Definition of Demographic Transition
The demographic transition theory is a model that tries to explain the stages of population growth for nations over a period of time. For example, before industrialization many nations had significant high death and birth rates; however, this allowed the population to remain stable. For example, before the industrialization of Great Britain, its population had both high death and birth rates.

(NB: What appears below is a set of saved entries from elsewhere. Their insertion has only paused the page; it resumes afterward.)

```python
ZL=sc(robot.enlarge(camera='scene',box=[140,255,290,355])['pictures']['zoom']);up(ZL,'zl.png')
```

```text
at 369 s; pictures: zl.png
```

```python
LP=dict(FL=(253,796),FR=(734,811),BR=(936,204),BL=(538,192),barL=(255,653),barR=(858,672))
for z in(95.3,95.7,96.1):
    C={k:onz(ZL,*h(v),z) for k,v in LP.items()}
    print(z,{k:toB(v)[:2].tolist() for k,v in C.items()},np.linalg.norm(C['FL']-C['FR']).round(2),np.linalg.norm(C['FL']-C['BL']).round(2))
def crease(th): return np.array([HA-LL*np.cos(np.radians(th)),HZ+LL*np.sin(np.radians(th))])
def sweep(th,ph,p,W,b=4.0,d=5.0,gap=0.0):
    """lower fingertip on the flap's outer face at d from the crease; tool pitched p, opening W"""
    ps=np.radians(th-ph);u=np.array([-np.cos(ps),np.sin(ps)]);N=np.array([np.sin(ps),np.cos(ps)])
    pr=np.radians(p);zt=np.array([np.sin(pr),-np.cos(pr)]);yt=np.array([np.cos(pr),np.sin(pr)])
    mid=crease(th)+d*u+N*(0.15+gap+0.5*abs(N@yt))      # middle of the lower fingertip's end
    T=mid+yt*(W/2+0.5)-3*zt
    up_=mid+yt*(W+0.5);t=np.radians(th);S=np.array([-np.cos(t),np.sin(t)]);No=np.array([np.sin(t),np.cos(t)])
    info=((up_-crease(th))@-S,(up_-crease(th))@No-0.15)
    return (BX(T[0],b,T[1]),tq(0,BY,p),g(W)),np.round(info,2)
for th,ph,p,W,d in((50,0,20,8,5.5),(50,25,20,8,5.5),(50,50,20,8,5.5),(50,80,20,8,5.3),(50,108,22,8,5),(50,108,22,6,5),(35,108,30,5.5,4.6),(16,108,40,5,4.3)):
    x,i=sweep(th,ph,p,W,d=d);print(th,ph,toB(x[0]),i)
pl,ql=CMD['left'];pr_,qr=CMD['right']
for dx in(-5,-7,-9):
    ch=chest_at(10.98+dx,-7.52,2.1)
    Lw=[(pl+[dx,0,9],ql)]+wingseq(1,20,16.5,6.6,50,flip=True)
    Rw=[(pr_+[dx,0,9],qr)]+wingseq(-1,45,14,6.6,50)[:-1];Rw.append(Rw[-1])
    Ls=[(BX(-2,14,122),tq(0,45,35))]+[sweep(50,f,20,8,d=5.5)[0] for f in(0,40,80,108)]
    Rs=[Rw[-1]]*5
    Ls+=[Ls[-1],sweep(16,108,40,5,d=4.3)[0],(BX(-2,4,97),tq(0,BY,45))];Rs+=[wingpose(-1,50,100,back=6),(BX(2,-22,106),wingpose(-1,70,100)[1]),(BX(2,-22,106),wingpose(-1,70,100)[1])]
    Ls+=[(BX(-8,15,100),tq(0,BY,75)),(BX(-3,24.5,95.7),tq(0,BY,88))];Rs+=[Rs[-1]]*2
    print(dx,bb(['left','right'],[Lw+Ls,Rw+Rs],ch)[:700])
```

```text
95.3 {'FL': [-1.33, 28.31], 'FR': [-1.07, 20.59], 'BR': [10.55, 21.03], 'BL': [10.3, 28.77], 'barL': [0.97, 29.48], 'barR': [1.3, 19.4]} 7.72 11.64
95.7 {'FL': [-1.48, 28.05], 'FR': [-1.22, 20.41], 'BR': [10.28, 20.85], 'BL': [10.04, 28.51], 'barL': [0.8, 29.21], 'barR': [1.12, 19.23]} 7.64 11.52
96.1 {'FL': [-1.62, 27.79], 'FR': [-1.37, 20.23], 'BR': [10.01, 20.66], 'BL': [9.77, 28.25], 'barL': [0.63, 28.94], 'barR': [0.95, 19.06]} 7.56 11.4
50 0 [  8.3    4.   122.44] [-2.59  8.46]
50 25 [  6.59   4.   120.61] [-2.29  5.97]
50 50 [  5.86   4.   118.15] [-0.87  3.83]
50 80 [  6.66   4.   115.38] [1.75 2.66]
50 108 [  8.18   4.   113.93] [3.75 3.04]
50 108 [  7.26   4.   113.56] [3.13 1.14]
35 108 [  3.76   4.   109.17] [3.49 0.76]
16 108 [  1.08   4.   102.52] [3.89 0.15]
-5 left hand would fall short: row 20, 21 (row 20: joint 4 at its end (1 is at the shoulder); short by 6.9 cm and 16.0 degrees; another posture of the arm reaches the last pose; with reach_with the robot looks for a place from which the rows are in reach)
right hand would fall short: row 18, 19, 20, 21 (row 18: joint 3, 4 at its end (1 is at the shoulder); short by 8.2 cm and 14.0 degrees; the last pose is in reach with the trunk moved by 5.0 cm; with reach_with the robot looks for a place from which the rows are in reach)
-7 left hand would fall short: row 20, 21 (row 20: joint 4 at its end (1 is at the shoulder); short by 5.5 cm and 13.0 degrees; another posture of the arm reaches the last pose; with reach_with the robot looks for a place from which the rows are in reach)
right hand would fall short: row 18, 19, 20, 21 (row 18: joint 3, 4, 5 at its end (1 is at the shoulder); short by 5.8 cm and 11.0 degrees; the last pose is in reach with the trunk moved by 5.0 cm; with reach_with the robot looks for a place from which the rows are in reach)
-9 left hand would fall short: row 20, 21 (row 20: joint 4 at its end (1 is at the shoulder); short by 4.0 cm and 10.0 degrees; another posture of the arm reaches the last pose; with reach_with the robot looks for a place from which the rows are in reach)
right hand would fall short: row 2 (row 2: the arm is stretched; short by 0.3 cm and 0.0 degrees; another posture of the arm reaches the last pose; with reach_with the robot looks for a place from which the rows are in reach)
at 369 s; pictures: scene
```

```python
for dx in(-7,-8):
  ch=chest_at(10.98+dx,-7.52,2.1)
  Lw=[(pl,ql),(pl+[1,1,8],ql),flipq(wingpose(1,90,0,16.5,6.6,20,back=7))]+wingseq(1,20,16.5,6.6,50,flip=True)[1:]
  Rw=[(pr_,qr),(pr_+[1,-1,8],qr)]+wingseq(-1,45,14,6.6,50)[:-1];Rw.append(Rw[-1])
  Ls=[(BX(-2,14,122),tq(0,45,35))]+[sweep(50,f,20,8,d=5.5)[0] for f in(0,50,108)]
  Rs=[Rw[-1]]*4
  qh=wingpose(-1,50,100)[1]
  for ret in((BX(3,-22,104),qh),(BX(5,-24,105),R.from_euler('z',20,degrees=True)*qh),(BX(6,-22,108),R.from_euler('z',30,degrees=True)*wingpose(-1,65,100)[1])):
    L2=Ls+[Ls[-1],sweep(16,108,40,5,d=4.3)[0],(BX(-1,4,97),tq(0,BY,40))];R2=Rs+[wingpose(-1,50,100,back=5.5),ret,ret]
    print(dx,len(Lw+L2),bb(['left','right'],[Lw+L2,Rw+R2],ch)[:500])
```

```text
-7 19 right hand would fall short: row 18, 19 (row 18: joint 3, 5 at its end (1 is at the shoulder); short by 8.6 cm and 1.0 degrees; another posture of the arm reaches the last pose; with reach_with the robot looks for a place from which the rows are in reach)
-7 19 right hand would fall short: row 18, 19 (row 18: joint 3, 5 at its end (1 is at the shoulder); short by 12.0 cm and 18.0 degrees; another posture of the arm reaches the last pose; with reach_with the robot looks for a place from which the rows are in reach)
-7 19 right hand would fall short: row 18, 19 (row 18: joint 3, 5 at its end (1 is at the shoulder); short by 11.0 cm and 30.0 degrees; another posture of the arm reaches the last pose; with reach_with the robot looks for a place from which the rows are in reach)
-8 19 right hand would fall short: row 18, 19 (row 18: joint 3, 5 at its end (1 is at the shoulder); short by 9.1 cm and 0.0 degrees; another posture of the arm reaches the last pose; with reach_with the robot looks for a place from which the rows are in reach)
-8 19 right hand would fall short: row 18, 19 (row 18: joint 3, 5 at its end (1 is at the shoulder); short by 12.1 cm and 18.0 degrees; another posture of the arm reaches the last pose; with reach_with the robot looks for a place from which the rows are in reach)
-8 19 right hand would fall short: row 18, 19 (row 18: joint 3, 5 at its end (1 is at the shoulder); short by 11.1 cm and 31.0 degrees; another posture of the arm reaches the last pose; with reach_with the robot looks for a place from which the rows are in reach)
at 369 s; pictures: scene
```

By analyzing this value between death and birth rates and studying the growth of a population, theorists can evaluate how a nation increases in population based on its development. The demographic transition theory is often divided into four stages. However, theorists also speculate that there may be a fifth or sixth stage. This article will concentrate on the four stages.
There are roughly four stages of the demographic transition theory. The first stage is before modern industrialization such as the advancement of medicine and the improvement of food distribution. This stage has dominated human history until about the 1800s with high death and birth rates and resulting in a population having a slow population growth. Countries that are before development are included in this category.
The second stage is the start of industrialization in a specific nation. For example, the development of modern medicine and food
distribution is starting to take hold and the death rate starts to diminish. The birth rate continues to remain relatively high because the society is still adapting to the rise of new technologies. Developing nations would be included in this category and have a significant population boom because of the lower death rates. These nations also produce a difference in a ratio of age groups because the quality of life is better.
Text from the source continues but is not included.